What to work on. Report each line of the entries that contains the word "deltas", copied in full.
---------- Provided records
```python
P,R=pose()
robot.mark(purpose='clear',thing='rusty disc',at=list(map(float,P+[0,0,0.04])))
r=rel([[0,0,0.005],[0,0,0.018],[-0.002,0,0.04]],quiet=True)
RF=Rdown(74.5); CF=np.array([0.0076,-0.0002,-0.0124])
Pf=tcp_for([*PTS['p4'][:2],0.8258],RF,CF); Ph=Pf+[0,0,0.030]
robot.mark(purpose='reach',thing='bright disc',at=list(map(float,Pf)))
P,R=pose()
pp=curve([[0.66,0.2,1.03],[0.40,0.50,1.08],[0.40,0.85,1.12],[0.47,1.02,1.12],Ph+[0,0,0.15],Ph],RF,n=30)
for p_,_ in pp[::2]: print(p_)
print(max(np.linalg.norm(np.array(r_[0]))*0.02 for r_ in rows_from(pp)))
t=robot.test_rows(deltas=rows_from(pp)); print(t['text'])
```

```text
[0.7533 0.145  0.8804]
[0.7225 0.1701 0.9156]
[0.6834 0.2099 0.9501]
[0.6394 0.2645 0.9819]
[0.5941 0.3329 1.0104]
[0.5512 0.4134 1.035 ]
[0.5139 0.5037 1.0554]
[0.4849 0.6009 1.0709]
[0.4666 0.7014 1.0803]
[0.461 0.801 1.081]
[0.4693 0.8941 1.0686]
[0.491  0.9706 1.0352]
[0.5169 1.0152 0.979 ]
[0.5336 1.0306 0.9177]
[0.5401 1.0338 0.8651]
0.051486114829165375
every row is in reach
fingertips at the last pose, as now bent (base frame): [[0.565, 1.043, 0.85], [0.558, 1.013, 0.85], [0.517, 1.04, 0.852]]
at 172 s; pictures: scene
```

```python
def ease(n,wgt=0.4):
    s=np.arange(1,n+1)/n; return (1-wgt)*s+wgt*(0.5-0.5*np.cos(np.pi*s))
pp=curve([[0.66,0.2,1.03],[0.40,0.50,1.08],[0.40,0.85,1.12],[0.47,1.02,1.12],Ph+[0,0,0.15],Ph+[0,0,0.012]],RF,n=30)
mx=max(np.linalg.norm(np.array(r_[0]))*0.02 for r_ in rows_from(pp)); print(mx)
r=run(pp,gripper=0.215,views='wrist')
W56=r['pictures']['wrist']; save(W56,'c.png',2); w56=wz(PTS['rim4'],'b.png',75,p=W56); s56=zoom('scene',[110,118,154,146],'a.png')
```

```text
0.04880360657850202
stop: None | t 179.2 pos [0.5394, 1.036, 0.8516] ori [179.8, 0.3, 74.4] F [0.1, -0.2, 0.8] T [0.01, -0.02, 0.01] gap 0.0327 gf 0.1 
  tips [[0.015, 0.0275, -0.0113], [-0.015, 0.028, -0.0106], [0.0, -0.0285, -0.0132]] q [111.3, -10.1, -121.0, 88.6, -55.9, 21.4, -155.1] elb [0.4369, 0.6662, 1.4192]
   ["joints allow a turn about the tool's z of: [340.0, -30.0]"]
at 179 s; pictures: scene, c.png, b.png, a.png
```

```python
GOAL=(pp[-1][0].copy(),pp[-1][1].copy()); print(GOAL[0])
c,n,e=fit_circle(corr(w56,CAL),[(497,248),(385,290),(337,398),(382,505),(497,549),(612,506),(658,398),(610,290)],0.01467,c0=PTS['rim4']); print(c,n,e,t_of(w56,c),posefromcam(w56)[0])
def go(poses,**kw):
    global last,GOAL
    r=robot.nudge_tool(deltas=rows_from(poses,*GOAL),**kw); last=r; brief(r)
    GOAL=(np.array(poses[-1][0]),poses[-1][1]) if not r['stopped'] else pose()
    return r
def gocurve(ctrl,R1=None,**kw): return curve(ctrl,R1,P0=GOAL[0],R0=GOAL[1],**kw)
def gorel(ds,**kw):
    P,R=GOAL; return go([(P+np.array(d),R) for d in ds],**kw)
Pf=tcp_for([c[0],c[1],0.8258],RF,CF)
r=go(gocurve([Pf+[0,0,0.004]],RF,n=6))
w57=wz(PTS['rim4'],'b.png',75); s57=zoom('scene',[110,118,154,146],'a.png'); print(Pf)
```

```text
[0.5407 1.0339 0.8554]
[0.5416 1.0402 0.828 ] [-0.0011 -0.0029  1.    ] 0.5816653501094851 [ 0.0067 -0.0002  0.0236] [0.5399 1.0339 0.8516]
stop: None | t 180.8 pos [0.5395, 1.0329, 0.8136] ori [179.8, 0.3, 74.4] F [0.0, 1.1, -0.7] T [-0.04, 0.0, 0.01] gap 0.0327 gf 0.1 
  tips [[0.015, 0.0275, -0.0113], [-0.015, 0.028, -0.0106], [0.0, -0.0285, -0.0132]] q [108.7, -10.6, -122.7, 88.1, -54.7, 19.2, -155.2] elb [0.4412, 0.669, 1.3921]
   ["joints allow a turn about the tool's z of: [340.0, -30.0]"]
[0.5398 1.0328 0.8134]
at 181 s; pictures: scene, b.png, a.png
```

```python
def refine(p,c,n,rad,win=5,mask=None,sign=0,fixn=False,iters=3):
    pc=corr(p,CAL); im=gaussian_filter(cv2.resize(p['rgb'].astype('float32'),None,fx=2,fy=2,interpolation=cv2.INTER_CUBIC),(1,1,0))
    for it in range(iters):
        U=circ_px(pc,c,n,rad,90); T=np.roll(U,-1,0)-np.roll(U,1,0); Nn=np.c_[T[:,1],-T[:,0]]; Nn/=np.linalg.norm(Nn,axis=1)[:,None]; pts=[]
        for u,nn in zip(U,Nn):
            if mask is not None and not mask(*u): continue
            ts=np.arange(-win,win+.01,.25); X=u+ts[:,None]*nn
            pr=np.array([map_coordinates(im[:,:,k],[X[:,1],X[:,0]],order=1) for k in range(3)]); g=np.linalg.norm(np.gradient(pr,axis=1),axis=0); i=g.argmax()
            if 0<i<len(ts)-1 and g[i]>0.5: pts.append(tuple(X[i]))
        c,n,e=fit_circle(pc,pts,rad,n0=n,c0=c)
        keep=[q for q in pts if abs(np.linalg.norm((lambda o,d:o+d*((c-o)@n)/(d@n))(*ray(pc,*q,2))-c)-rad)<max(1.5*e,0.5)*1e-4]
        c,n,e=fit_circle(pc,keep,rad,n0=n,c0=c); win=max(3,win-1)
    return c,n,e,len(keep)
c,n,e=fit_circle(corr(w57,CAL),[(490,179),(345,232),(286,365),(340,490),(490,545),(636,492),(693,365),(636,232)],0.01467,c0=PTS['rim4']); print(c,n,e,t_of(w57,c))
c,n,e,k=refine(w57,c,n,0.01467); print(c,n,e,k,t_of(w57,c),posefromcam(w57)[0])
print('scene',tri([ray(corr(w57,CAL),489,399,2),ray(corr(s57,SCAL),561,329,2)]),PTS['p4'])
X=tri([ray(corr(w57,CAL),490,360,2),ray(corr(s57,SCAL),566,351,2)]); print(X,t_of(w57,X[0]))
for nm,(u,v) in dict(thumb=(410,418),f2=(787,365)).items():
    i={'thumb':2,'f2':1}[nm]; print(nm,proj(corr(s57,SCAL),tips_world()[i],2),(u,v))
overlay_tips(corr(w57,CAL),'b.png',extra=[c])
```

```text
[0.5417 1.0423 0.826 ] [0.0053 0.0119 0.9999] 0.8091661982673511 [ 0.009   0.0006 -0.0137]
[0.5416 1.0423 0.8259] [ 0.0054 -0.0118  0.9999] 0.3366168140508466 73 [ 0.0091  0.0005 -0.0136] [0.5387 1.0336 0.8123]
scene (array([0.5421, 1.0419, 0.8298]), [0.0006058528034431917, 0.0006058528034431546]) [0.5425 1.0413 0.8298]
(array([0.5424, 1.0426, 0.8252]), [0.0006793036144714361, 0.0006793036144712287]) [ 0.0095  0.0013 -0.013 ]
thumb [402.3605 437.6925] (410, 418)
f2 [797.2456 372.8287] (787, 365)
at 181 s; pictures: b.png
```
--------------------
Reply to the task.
t=robot.test_rows(deltas=rows_from(pp)); print(t['text'])
    r=robot.nudge_tool(deltas=rows_from(poses,*GOAL),**kw); last=r; brief(r)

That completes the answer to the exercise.